9. Archangel Pigeons (Columba livia)
Archangel pigeons, too, are a domestic breed, and like all fancy pigeons, also known as ornamental pigeons, they are descendants of the common rock pigeon. Archangel pigeons are among the oldest pigeon breeds, with the first records of their existence going all the way back to Dalmatia and Illyria - both antique historical regions in the Balkans. This gorgeous breed is distinguished for the vibrant metallic sheen of their feathers. Though Archangel pigeons come in several hues, the black and copper-colored birds like the one you see above are the most common.
10. Pouter Pigeons (Columba livia)
Pouter pigeons are a large group of different ornamental pigeons, all of which have one thing in common - an extremely large, inflatable crop that makes their chest area appear extremely large compared to their body. Pouter pigeons are a fairly recent breed, but they are widely cherished among breeders for their unique and unusual appearance.
11. Ice Pigeon (Columba livia)
Known for their one-of-a-kind color, ice pigeons, too, are domestic fancy pigeons. The breed was developed in south Germany and Poland. One of the most famous owners of an ice pigeon was Charles Darwin, who mentioned the beautiful bird in 1846 as an example of the possible color patterns that can be achieved through cross-breeding.
12. Pied Imperial Pigeon (Ducula bicolor)
This large bird from Southeast Asia is the Pied imperial pigeon, a group of species that inhabit different habitats from Myanmar and Thailand to Indonesia, the Philippines, and even some regions in New Guinea. The most prominent characteristic of this bird is its piebald coloring - a genetic feature where some areas of the animal's body are pigmented, whereas the rest are not, and so they are white.
13. Frillback Pigeons (Columba livia)
This domesticated pigeon breed is likewise very unique, as the top feathers on their wings are naturally curly. In some varieties, like the yellow frillback you can see above, even their muffs are frilled. Frillbacks come in different color variants and they are extremely popular among breeders. Their calm and docile demeanor also makes them a popular pet pigeon breed.
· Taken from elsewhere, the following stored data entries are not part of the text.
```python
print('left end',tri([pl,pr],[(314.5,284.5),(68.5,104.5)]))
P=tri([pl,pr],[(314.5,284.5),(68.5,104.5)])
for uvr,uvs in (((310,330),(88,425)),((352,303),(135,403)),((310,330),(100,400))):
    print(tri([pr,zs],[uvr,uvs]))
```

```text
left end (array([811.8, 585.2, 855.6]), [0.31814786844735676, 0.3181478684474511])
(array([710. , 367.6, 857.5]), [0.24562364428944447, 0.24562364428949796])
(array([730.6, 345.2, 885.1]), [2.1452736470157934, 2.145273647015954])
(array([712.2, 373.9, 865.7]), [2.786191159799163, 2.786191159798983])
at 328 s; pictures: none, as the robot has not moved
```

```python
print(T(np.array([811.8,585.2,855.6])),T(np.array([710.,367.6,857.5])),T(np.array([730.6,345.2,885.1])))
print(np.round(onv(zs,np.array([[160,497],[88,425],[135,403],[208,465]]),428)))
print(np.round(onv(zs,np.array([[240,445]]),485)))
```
14. The Jacobin Pigeon (Columba livia)
Of all the domesticated pigeon breeds, the Jacobin Pigeon surely possesses a regal appearance. Though the breed was developed in Asia, the name of the magnificent bird comes from the resemblance of the soft feathers and hood around their heads to the garments of Jacobin monks. Needless to say, these aristocratic birds have been extremely popular among breeders throughout history, with both Charles Darwin and Queen Victoria owning a collection of these pigeons.
15. Rose-Crowned Fruit Dove (Ptilinopus regina)
The last but definitely not the least mention on our list belongs to the Rose-crowned fruit dove, also known as the pink-capped fruit dove. This rainbow-colored bird is native to Australia and Indonesia, where it's quite common. This species feeds on mainly fruit and other plants. Interestingly, Rose-crowned fruit doves are born completely green, and their vibrant plumage and characteristic pink cap are acquired as they grow up.